Plasma glucose (a), insulin (b), non-esterified free fatty acid (NEFA) (c), change of NEFA (d) and NEFA to insulin ratio (e). Plasma was isolated from overnight fasted APOE3 (○) or APOE4 (■) mice fed Western-type diet (WD) at 1 h after a single high-fat meal. Data are the means±s.e.; n = 8–10, *P<0.05 for the difference between genotypes in each condition.

Figure 5

Oral glucose tolerance tests (OGTTs) (a, b), area under the glucose curves (AUC) (c) and intraperitoneal insulin tolerance test (ITT) (d) in 4-month-old APOE3 (○) or APOE4 (■) mice fed regular chow (a) or Western-type diet (WD) for 2 months. (b, d). Data are the means±s.e., n = 5–8. *P< 0.05 for the difference between genotypes in each condition.

Figure 6

Explants of subcutaneous inguinal (SC) and epididymal (EPID) fat were incubated for 24 h at 37 °C in triplicate, with or without insulin, and glucose uptake was determined as described in Methods. Results are milligram of glucose taken up by milligram of tissue protein. Values are means±s.e.; n = 5, *P ≤ 0.05 vs for the difference between groups.

Figure 7

Effects of APOE allele and high-fat feeding on expression of PPARγ2 (a), ADIPONECTIN (b) or APOE (c) genes in subcutaneous (SC) inguinal fat (left panels) and epididymal (EPID) visceral fat (right panels) in 4-month-old APOE3 (○) or APOE4 (■) mice. Mice were fed regular chow (RC) or Western-type diet (WD) during 2 months. Values are means±s.e.; n = 6–8. Group comparisons were by Mann–Whitney U-test; *P ≤ 0.05 for the difference between genotypes in each condition.

Figure 8

mRNA levels of APOE (a), interleukin-6 (IL6) (b), PPARγ2 (c), ADIPONECTIN (d), GLUT1 (e) and GLUT4 (f) genes in adipocytes differentiated in vitro.

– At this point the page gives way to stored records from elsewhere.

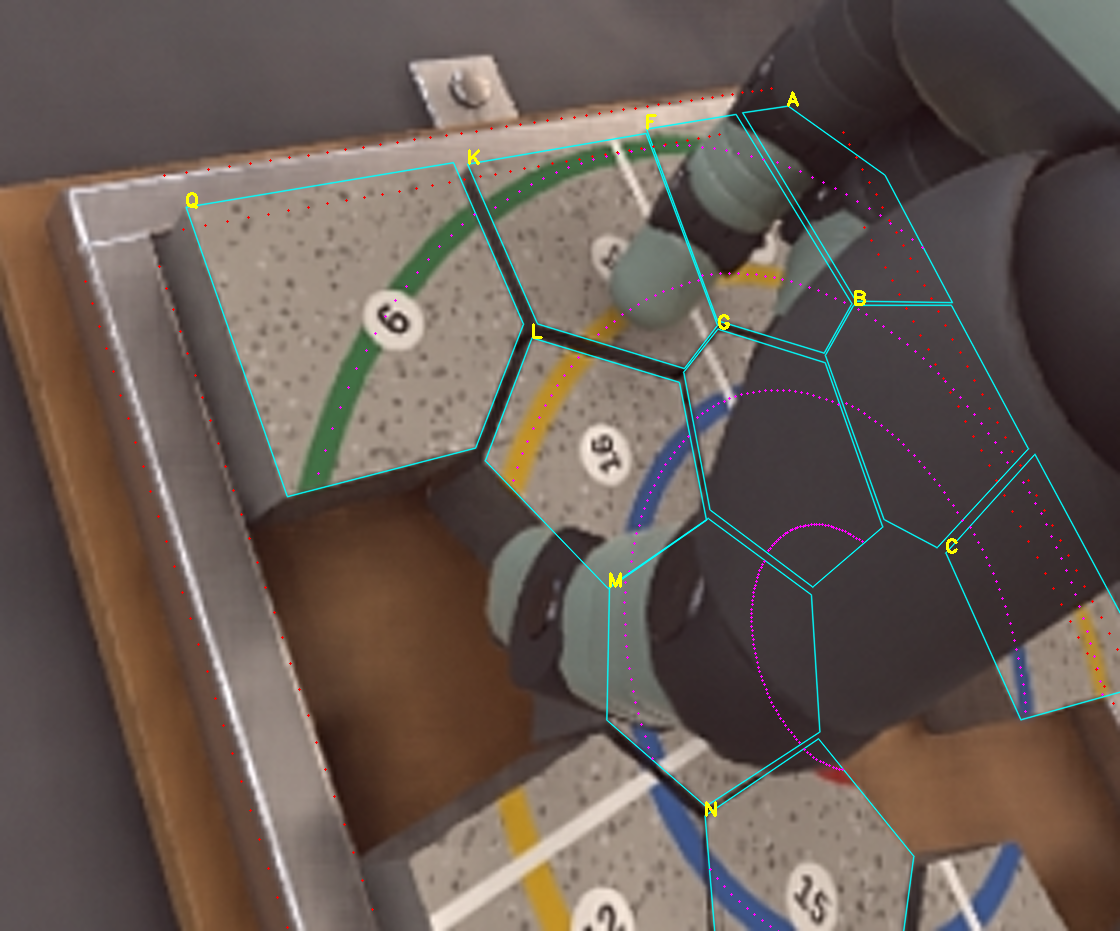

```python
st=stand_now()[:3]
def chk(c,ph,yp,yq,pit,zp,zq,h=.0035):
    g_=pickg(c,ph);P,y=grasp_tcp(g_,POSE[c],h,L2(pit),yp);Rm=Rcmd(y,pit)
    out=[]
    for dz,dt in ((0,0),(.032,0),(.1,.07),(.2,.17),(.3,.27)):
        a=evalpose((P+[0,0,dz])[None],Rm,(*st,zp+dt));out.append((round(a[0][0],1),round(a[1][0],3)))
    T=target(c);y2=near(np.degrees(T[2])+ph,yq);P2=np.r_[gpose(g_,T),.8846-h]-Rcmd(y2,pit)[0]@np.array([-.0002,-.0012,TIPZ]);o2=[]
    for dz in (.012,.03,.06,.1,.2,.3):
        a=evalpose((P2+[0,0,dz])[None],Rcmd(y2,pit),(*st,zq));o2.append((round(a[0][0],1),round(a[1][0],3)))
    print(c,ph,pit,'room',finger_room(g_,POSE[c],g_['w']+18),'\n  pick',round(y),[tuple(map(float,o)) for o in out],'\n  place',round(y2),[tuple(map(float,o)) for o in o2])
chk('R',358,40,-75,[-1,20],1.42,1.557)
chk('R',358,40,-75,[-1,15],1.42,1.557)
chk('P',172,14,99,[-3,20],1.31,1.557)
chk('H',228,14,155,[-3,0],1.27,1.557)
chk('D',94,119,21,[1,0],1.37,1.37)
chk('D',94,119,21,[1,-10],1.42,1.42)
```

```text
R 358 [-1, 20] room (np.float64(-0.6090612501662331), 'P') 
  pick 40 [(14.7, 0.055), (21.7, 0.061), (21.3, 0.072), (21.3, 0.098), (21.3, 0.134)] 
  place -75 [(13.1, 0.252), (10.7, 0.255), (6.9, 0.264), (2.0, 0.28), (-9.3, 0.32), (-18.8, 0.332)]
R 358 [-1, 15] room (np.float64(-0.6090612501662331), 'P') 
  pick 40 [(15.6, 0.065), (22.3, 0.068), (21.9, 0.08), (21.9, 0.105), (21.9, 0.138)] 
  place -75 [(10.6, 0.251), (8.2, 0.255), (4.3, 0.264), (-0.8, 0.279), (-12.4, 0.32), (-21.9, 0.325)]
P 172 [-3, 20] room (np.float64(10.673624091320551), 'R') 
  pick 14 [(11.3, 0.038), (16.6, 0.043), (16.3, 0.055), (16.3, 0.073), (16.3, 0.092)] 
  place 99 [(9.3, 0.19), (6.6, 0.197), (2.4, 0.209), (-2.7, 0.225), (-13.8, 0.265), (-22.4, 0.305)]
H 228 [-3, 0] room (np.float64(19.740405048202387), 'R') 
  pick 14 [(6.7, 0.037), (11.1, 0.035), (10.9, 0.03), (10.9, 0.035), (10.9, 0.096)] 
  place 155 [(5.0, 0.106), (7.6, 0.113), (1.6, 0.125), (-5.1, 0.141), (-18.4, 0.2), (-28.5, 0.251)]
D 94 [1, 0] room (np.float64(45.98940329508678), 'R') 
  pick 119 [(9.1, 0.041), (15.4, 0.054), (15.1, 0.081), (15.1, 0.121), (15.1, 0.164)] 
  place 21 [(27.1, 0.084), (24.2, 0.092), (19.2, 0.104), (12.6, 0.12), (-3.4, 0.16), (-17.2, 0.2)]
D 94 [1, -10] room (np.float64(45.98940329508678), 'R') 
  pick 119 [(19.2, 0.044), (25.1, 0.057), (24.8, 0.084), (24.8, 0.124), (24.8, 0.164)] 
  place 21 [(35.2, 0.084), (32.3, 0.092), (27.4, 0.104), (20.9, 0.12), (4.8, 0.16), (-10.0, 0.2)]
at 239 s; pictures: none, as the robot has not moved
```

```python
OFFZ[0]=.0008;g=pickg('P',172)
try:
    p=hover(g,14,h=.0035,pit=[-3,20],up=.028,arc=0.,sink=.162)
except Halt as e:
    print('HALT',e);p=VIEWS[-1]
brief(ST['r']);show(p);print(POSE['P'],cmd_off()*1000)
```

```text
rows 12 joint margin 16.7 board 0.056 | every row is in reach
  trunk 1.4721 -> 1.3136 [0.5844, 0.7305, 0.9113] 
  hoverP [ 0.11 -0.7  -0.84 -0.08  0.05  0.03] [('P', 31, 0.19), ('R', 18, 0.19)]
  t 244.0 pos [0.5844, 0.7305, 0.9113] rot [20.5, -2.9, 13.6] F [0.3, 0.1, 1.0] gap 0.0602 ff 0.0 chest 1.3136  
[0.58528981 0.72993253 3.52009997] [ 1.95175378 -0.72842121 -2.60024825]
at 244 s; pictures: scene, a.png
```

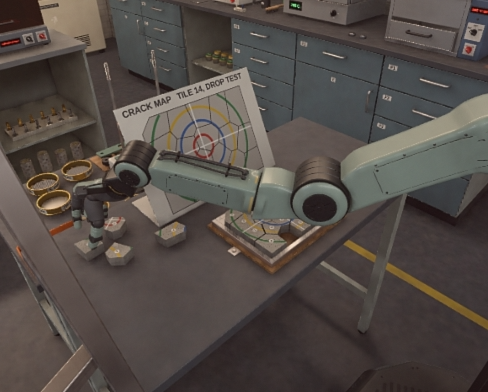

Embryonic fibroblasts isolated from apoE-deficient mouse were treated with 0, 1×10⁷ (1×) and 2×10⁷ (2×) p.f.u. of adenoviruses encoding APOE3 (○) or APOE4 (■). Values are means±s.e.; n = 6 replicates in each condition and genotype. Group comparisons were by Mann–Whitney U-test; *P ≤ 0.05 vs for the difference between genotypes in each condition. Relationships between relative expressions of GLUT1 (g) and GLUT4 (h).